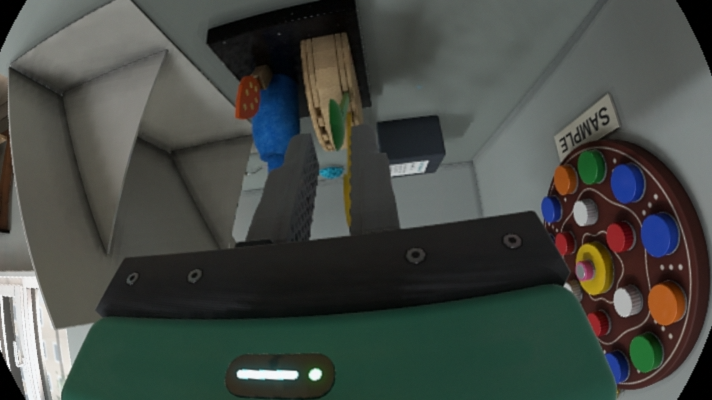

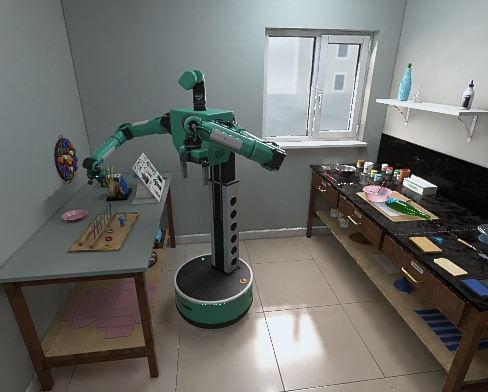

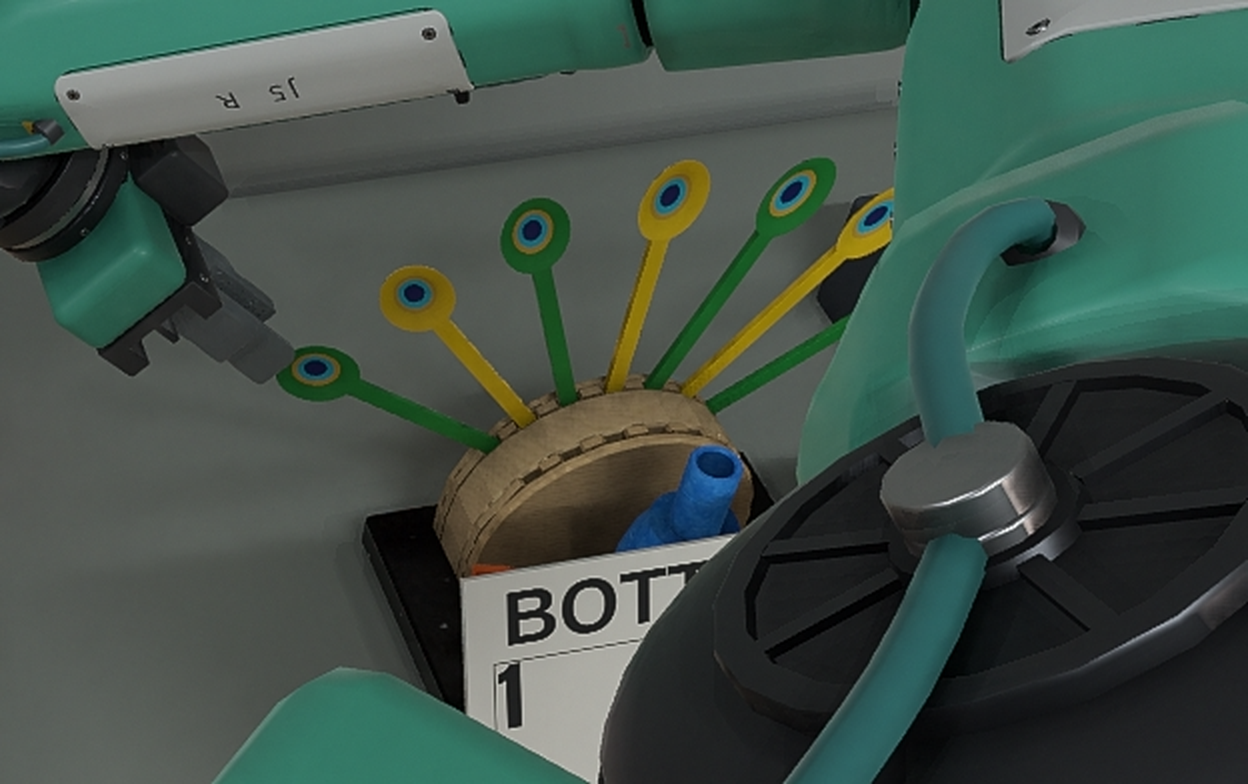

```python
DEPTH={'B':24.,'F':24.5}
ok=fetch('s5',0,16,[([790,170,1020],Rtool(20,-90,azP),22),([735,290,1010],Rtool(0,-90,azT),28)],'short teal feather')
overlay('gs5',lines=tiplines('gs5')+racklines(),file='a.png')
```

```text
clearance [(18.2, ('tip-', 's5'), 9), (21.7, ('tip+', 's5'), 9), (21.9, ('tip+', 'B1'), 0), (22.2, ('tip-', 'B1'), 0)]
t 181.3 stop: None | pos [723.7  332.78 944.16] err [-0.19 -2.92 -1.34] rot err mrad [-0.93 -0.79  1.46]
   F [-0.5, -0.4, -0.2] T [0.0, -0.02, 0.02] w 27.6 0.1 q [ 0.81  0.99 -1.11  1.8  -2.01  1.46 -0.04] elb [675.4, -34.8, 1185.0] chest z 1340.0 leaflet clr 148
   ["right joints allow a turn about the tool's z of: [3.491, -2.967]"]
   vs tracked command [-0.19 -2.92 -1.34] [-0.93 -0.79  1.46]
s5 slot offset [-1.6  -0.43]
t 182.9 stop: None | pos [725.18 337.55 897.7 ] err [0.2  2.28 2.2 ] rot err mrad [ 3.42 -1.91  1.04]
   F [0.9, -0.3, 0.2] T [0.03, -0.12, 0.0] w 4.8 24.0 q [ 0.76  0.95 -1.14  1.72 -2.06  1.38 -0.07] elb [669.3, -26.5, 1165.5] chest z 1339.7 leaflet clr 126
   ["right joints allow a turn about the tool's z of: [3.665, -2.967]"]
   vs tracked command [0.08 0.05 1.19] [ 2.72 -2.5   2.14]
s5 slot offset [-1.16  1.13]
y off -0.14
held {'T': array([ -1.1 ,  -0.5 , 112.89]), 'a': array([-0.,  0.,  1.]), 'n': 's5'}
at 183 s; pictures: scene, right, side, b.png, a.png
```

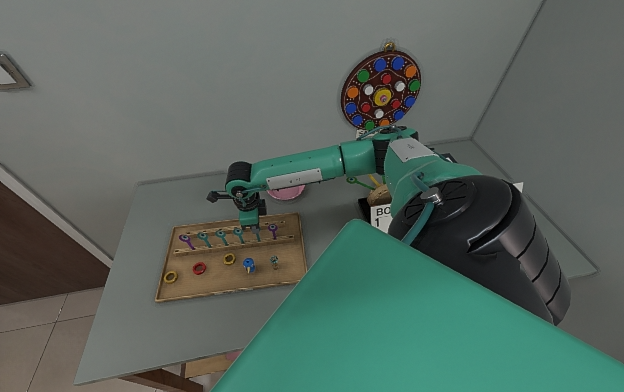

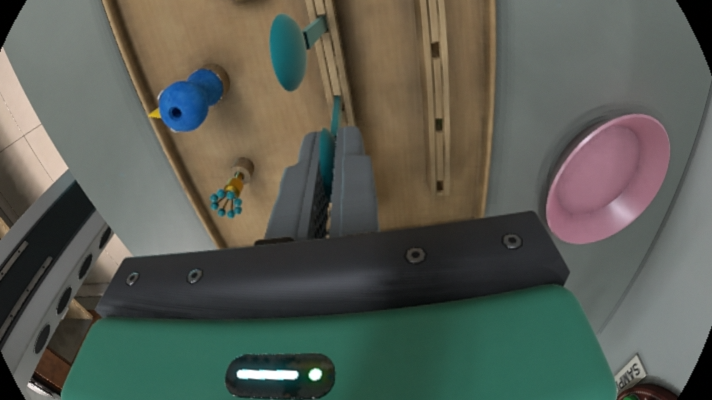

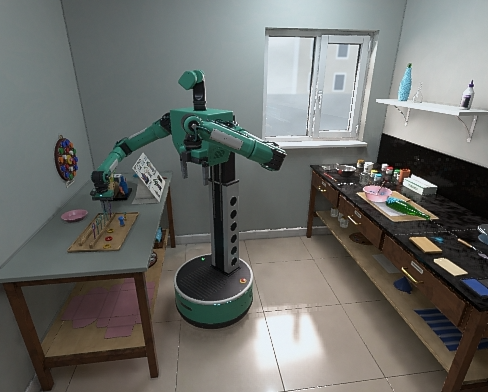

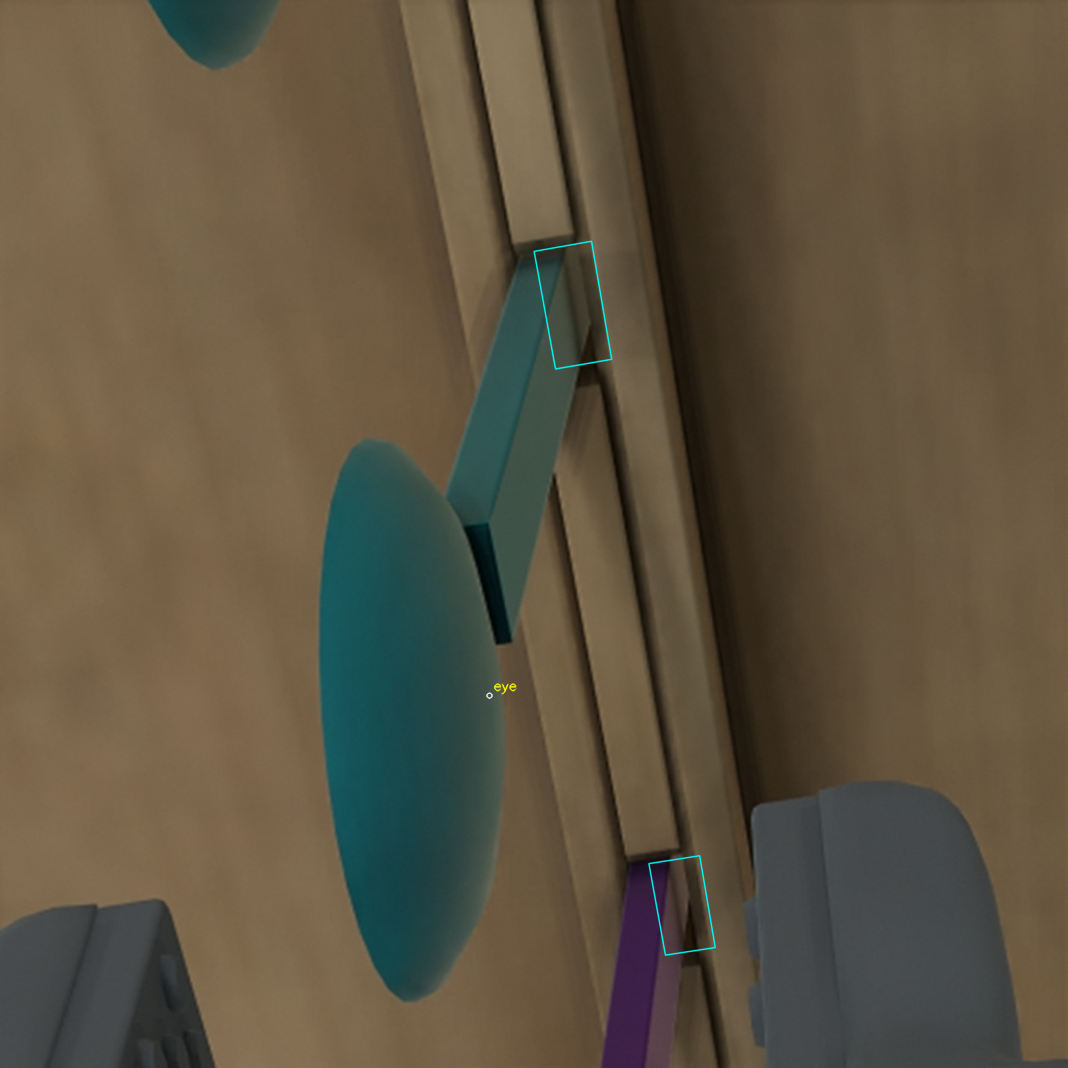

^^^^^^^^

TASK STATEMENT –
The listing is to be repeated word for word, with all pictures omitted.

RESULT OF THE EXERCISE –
```python
DEPTH={'B':24.,'F':24.5}
ok=fetch('s5',0,16,[([790,170,1020],Rtool(20,-90,azP),22),([735,290,1010],Rtool(0,-90,azT),28)],'short teal feather')
overlay('gs5',lines=tiplines('gs5')+racklines(),file='a.png')
```

```text
clearance [(18.2, ('tip-', 's5'), 9), (21.7, ('tip+', 's5'), 9), (21.9, ('tip+', 'B1'), 0), (22.2, ('tip-', 'B1'), 0)]
t 181.3 stop: None | pos [723.7  332.78 944.16] err [-0.19 -2.92 -1.34] rot err mrad [-0.93 -0.79  1.46]
   F [-0.5, -0.4, -0.2] T [0.0, -0.02, 0.02] w 27.6 0.1 q [ 0.81  0.99 -1.11  1.8  -2.01  1.46 -0.04] elb [675.4, -34.8, 1185.0] chest z 1340.0 leaflet clr 148
   ["right joints allow a turn about the tool's z of: [3.491, -2.967]"]
   vs tracked command [-0.19 -2.92 -1.34] [-0.93 -0.79  1.46]
s5 slot offset [-1.6  -0.43]
t 182.9 stop: None | pos [725.18 337.55 897.7 ] err [0.2  2.28 2.2 ] rot err mrad [ 3.42 -1.91  1.04]
   F [0.9, -0.3, 0.2] T [0.03, -0.12, 0.0] w 4.8 24.0 q [ 0.76  0.95 -1.14  1.72 -2.06  1.38 -0.07] elb [669.3, -26.5, 1165.5] chest z 1339.7 leaflet clr 126
   ["right joints allow a turn about the tool's z of: [3.665, -2.967]"]
   vs tracked command [0.08 0.05 1.19] [ 2.72 -2.5   2.14]
s5 slot offset [-1.16  1.13]
y off -0.14
held {'T': array([ -1.1 ,  -0.5 , 112.89]), 'a': array([-0.,  0.,  1.]), 'n': 's5'}
at 183 s; pictures: scene, right, side, b.png, a.png
```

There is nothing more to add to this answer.